Master Gardener Association of Cape Cod Can Help You Make Sure It Grows Well.

Whether you’re an experienced home gardener who needs a little help with this year’s tomato crop or a relative novice looking to grow herbs in pots on your deck, the Master Gardener Association of Cape Cod can be your go-to resource. “We want to have a presence to guide people to successfully grow their own food,” says Mary Bowker, a master gardener and past president of the association.

Master Gardener Association of Cape Cod was established in 1993 to “help Cape Cod Cooperative Extension bring science-based information from our land grant universities to the public,” explains Russell Norton, the association’s Cooperative Extension representative. Nationally, Cooperative Extension was created by Congress in the early 1900s to give farmers and the general public access to the most current scientific agriculture-related information through land grant universities. Cape Cod Cooperative Extension conducts its programs in collaboration with the University of Massachusetts (UMass), Amherst, and the US Department of Agriculture. The first Master Gardener program was created in 1972 in Washington state by cooperative extension agents to address the specific needs of home gardeners. Gradually the program expanded to all 50 states.

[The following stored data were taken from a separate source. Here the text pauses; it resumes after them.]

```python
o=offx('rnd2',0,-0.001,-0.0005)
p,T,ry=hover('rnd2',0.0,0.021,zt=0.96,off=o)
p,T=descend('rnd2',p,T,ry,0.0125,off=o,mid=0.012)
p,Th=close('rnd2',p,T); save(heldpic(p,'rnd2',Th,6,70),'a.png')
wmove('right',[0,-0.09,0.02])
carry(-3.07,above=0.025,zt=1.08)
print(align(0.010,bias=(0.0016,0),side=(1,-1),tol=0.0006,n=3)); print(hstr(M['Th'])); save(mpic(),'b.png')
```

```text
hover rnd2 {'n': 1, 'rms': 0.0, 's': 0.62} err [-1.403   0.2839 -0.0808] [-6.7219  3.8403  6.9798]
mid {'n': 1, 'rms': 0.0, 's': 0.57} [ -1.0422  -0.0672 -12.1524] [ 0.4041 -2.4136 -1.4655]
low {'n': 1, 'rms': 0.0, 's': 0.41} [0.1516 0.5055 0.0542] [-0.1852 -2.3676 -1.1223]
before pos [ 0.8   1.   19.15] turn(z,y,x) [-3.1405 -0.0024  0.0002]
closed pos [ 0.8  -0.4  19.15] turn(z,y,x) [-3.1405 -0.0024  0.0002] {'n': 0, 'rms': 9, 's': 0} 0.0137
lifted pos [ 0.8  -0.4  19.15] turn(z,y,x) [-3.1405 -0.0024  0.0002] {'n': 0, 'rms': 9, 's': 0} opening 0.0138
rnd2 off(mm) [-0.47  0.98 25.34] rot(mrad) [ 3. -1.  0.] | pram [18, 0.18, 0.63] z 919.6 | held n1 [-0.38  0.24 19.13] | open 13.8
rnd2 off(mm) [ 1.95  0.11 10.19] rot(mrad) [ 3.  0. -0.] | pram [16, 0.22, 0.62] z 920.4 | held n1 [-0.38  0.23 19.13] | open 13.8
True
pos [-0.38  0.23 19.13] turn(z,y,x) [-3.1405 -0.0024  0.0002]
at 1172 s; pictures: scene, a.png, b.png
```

To become a Cape Cod Master Gardener requires a 50-hour training course (and there is a test!) and commitment to several hours of volunteer service per year. There are currently around 200 master gardeners on the Cape and, according to president Kathy Bryan, “They want to give back to the community. They learn so much from each other. The knowledge sharing is at a very, very high level.”

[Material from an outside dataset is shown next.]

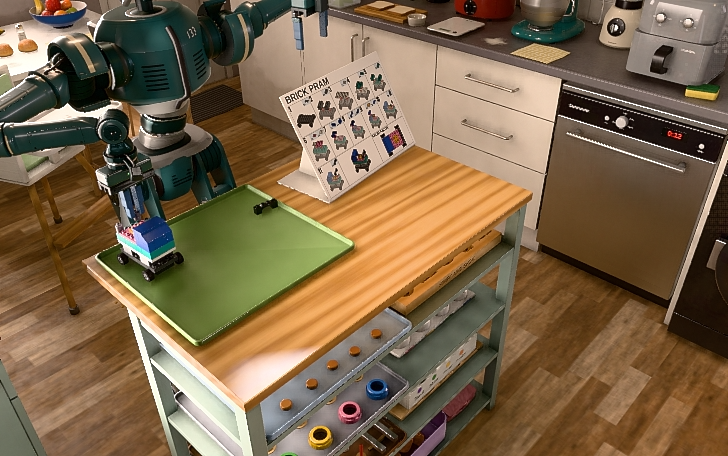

Other than its 2020 plant sale — which takes place every spring — the organization, which holds a number of courses, lectures and other events during the year, was able to maintain just about all of its activities throughout the pandemic, though like so many others it had to move a lot of them online. “In March 2020 on the Cape there was a resurgence of people who wanted to grow vegetables,” says Bowker, who lives on a former dairy farm in Sandwich with her husband, Roger, also a Master Gardener. Initially association members worked with parents and children by phone and email. “It took us a while to realize there was a digital universe that we could access,” she says. But once they did, they moved to Zoom, holding more enriching sessions during which they “encouraged [participants] to get a start with doing something they may not have done before but all of a sudden had value.”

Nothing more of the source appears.